On Fri, Mar 31, 2023, 2:05 PM Kenneth Knowles <k...@apache.org> wrote:

> Hi all,
>
> Long ago, we adopted two annotations in Beam to communicate to users:
>
>  - `@Experimental` indicates that an API might change
>  - `@Internal` indicates that an API is not meant for users.
>
> I've seen some real problems with this approach:
>
>  - Users are afraid to use `@Experimental` APIs, because they are worried
> they are not production-ready. But it really just means they might change,
> and has nothing to do with that.
>  - People write new code and do not put `@Experimental` annotations on it,
> even though it really should be able to change for a while, so we can do a
> good job.
>  - I'm seeing a culture of being afraid to change things, even when it
> would be good for users, because our API surface area is far too large and
> not explicitly chosen.
>  - `@Internal` is not that well-known. And now we have many target
> audiences: Beam devs, PTransform devs, tool devs, pipeline authors. Some of
> them probably want to use `@Internal` stuff!
>
> I looked at a couple sibling projects and what they have
>  - Flink:
>  - Spark:
>
> They have many more tags, and some of them seem to have reverse defaults
> to Beam.
>
> Flink:
> https://github.com/apache/flink/tree/master/flink-annotations/src/main/java/org/apache/flink/annotation
>
>  - Experimental
>  - Internal.java
>  - Public
>  - PublicEvolving
>  - VisibleForTesting
>
> Spark:
> https://github.com/apache/spark/tree/master/common/tags/src/main/java/org/apache/spark/annotation
>  and
> https://github.com/apache/spark/tree/master/common/tags/src/main/scala/org/apache/spark/annotation
>
>  - AlphaComponent
>  - DeveloperApi
>  - Evolving
>  - Experimental
>  - Private
>  - Stable
>  - Unstable
>  - Since
>
> I think it would help users to understand Beam with some simple, though
> possibly large-scale changes. My goal would be:
>
>  - new code is changeable/evolving by default (so we don't have to always
> remember to annotate it) but users have confidence they can use it in
> production (because we have good software engineering practices)
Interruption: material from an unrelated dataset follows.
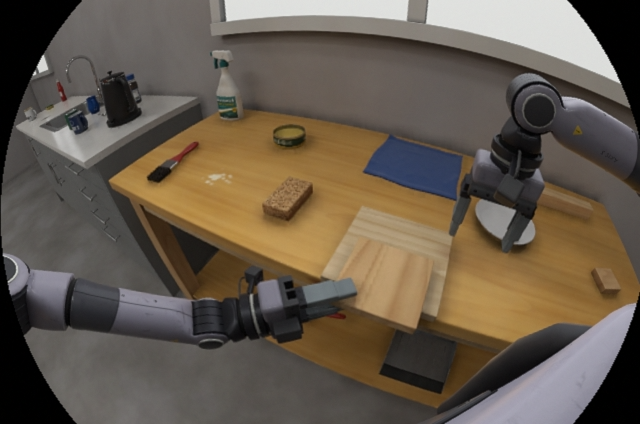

>  - Experimental would be reserved for more risky things
>  - after we are confident an API is stable, because it has been the same
> across a couple releases, we mark it
>
> A concrete proposal to achieve this would be:
>
>  - Add a @Stable annotation and use it as appropriate on our primary APIs
>  - [Possibly] add an @Evolving annotation that would also be the default.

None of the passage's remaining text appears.